Apple is back in the Federal Court tomorrow, facing a copyright infringement claim from Australian TV production company Jigsaw Entertainment. If Apple loses, it and every other software distributor could be forced to look more closely at the apps they sell — an expensive proposition.

Jigsaw, producer of shows including Bondi Rescue, Stupid Stupid Man, Two Men in a Tinnie and the BlackJack crime thrillers, have their sights on the iPhone app Chopper Soundboard. The soundboard sampled the parody of celebrity toe-cutter “Chopper” Read from Jigsaw’s The Ronnie Johns Half Hour — without authorisation.

During the brief time it was on sale through Apple’s iTunes Store in mid-2010, Chopper Soundboard became a top-5 selling app in Australia, and number one in the entertainment category. Jigsaw says that between 10,000 and 20,000 copies were sold at US$0.99 each.

“Apple breached our copyright by selling it, and also engaged in misleading and deceptive conduct in making it look like we had endorsed the product, which we hadn’t,” Jigsaw chief executive Nick Murray told Crikey.

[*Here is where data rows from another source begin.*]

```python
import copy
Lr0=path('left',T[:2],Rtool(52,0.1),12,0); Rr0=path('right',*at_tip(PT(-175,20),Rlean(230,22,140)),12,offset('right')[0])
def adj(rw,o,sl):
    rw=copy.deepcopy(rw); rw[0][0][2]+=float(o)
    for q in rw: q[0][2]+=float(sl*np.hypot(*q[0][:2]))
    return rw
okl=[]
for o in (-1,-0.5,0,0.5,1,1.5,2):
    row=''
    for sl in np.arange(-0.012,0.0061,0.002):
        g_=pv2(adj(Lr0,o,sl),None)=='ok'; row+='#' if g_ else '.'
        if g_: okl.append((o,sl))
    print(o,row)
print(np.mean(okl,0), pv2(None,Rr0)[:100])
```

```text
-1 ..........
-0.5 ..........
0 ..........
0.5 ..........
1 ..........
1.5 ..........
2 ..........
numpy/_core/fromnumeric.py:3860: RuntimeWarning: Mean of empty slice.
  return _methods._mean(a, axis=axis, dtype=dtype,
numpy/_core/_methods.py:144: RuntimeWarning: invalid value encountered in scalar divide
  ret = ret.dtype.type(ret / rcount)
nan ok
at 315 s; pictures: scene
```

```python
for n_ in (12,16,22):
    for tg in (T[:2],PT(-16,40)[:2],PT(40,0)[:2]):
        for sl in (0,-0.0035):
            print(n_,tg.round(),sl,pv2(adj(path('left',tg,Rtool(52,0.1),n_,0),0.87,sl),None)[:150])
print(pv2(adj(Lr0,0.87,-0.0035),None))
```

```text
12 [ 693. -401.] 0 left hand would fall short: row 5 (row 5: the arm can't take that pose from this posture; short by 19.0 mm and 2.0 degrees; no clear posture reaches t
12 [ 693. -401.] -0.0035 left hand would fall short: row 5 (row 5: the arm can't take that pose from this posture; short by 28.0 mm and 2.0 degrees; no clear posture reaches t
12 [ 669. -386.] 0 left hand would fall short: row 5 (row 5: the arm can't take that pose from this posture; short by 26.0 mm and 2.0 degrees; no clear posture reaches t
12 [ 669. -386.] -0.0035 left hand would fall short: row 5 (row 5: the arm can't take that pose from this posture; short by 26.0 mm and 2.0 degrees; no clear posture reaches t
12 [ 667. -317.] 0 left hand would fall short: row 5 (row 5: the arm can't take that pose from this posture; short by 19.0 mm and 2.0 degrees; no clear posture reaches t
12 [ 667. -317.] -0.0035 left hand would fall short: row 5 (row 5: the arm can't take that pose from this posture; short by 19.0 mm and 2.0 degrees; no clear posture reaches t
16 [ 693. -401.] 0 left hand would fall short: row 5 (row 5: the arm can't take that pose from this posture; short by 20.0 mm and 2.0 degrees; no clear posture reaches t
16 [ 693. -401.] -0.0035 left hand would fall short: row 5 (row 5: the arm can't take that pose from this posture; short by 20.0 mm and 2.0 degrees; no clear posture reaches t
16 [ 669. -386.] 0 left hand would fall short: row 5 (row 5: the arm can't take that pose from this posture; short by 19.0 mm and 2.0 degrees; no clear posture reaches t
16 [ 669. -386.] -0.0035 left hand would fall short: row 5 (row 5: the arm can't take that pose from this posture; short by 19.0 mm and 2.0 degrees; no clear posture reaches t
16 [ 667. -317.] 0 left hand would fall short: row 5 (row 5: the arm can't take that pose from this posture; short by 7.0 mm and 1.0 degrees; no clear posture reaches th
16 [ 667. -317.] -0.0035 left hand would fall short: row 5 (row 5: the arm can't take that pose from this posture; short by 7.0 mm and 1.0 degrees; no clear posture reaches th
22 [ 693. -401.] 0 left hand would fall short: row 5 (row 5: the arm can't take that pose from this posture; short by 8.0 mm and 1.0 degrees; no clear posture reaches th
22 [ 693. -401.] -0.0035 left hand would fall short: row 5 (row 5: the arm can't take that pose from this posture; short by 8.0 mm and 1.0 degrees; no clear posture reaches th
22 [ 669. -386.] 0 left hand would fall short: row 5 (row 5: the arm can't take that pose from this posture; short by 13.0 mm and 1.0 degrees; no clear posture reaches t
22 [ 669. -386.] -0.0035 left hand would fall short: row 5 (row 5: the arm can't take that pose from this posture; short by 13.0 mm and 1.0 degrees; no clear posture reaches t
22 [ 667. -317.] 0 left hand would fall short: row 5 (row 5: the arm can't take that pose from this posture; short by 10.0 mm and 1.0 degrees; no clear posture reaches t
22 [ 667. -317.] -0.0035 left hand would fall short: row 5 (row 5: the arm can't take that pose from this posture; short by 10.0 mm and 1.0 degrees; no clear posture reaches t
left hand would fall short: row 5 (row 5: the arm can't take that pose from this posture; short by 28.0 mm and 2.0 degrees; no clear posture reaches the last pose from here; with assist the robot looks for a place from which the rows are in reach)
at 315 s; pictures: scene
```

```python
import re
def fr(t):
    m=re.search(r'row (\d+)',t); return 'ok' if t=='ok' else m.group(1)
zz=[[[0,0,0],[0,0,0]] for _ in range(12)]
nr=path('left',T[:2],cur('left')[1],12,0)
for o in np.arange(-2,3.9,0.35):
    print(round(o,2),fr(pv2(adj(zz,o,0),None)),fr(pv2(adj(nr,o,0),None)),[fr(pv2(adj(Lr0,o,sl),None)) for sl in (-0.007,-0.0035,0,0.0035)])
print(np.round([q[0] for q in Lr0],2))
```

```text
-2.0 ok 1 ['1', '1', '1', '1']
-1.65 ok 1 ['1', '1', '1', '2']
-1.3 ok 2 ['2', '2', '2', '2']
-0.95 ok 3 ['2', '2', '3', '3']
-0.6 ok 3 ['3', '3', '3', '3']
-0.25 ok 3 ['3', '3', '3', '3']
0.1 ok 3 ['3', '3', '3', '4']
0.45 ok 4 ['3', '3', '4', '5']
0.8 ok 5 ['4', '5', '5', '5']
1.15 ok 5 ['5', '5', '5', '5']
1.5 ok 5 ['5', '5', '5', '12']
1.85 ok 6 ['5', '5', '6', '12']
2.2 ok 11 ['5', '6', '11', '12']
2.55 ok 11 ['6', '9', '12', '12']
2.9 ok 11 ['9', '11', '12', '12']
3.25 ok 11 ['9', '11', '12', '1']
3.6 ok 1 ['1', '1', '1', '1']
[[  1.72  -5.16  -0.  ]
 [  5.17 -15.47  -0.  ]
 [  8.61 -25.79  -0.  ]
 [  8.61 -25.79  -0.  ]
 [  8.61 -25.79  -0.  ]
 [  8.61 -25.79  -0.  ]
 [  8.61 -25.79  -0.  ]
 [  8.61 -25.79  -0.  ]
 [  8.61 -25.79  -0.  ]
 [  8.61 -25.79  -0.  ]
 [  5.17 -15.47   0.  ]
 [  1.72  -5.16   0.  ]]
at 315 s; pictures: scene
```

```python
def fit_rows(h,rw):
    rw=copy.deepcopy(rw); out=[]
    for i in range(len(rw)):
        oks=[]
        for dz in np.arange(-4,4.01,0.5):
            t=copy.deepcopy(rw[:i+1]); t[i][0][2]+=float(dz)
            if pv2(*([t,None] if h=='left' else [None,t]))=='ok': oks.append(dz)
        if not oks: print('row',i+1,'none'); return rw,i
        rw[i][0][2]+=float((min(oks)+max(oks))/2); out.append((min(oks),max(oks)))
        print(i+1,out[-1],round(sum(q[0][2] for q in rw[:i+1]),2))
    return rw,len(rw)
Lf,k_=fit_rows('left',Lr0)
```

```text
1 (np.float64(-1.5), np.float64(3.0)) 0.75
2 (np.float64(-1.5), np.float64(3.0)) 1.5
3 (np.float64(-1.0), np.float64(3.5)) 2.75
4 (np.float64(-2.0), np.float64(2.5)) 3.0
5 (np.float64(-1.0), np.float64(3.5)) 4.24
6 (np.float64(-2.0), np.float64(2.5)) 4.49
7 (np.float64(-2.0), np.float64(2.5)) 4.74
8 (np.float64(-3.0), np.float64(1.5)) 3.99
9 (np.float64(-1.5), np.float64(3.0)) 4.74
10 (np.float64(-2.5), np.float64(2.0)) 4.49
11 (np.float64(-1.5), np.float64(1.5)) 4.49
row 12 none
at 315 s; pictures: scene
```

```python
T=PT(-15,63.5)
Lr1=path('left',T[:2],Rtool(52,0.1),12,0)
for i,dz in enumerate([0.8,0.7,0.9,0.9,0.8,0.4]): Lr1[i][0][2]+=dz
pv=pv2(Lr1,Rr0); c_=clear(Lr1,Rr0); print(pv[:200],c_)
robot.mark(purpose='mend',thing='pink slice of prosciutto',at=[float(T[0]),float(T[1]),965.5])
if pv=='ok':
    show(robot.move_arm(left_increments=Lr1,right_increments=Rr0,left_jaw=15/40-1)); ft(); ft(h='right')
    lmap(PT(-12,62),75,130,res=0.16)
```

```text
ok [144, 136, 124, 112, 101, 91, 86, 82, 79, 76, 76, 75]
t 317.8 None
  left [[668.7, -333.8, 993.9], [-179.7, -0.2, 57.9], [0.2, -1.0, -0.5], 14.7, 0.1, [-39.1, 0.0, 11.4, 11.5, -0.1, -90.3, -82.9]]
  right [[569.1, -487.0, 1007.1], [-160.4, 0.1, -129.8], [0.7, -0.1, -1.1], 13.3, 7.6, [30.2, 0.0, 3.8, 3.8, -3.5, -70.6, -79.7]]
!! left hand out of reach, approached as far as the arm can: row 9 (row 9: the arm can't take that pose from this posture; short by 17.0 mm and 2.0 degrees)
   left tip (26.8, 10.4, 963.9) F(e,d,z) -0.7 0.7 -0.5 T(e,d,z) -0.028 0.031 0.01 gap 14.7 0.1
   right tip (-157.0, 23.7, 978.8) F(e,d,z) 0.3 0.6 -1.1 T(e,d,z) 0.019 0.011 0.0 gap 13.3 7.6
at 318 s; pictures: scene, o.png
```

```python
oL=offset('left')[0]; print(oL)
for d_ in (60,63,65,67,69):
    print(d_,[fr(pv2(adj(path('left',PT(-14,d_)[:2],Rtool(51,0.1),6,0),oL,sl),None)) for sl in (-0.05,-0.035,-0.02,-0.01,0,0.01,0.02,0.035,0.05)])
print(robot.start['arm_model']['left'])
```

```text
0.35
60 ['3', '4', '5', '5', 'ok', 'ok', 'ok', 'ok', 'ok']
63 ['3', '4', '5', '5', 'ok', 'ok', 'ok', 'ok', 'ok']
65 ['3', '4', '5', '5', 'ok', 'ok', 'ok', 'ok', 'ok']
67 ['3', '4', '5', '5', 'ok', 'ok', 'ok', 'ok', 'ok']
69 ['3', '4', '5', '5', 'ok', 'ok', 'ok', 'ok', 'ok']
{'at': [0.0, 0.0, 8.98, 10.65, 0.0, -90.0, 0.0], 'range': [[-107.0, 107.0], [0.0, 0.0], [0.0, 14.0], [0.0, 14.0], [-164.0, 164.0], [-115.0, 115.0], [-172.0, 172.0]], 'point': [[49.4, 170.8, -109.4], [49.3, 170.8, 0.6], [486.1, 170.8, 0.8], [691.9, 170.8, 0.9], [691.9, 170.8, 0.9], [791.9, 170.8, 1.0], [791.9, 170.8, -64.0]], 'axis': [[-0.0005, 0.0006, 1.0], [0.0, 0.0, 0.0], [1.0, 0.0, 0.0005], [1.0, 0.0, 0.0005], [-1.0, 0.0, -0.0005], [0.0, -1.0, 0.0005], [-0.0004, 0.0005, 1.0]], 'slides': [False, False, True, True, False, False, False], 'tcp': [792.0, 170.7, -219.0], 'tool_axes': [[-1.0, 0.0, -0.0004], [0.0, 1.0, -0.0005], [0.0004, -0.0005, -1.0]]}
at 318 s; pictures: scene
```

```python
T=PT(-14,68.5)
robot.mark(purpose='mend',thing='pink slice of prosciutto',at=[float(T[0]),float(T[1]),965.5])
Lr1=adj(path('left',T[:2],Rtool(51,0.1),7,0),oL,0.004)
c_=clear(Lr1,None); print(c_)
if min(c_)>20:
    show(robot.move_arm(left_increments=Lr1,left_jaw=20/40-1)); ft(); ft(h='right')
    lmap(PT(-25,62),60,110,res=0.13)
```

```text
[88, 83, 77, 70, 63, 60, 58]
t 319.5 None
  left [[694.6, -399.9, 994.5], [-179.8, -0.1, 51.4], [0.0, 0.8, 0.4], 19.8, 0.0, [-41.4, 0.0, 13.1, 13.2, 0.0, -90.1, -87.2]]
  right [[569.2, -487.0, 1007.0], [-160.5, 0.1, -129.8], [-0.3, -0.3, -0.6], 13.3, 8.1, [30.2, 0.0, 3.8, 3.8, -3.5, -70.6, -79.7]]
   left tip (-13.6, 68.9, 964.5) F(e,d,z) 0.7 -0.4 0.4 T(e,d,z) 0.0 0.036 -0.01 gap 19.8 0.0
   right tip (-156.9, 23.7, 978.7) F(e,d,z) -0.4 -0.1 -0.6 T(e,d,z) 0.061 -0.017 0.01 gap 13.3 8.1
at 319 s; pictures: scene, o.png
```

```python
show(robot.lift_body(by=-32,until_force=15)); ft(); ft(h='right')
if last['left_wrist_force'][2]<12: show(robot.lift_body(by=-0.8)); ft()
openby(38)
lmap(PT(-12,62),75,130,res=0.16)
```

“There’s a massive lost opportunity for us in someone else having put an app up too cheaply that was bad quality,” he said, referring to the audio being lifted directly from the live TV program, audience laughter and all. “Cash and an apology would do well.”

Jigsaw will not be suing the developer of the app, a Melbourne schoolboy using the online handle “TheKeeganator”.

“He clearly didn’t mean to rip us off,” said Murray, who has spoken with the boy’s apologetic father. “I don’t want to see him get into any more trouble than he probably already is.”

Murray has been unimpressed with Apple’s process for responding to allegations of copyright infringement, describing it as “appalling” and Apple’s approach as “arrogance”.

Apple initially ignored Jigsaw’s email, he says, taking eight days to forward it to the developer. Chopper Soundboard was eventually taken offline not by Apple but by the developer’s father. It was almost two months after that before Apple responded to Jigsaw’s legal demands.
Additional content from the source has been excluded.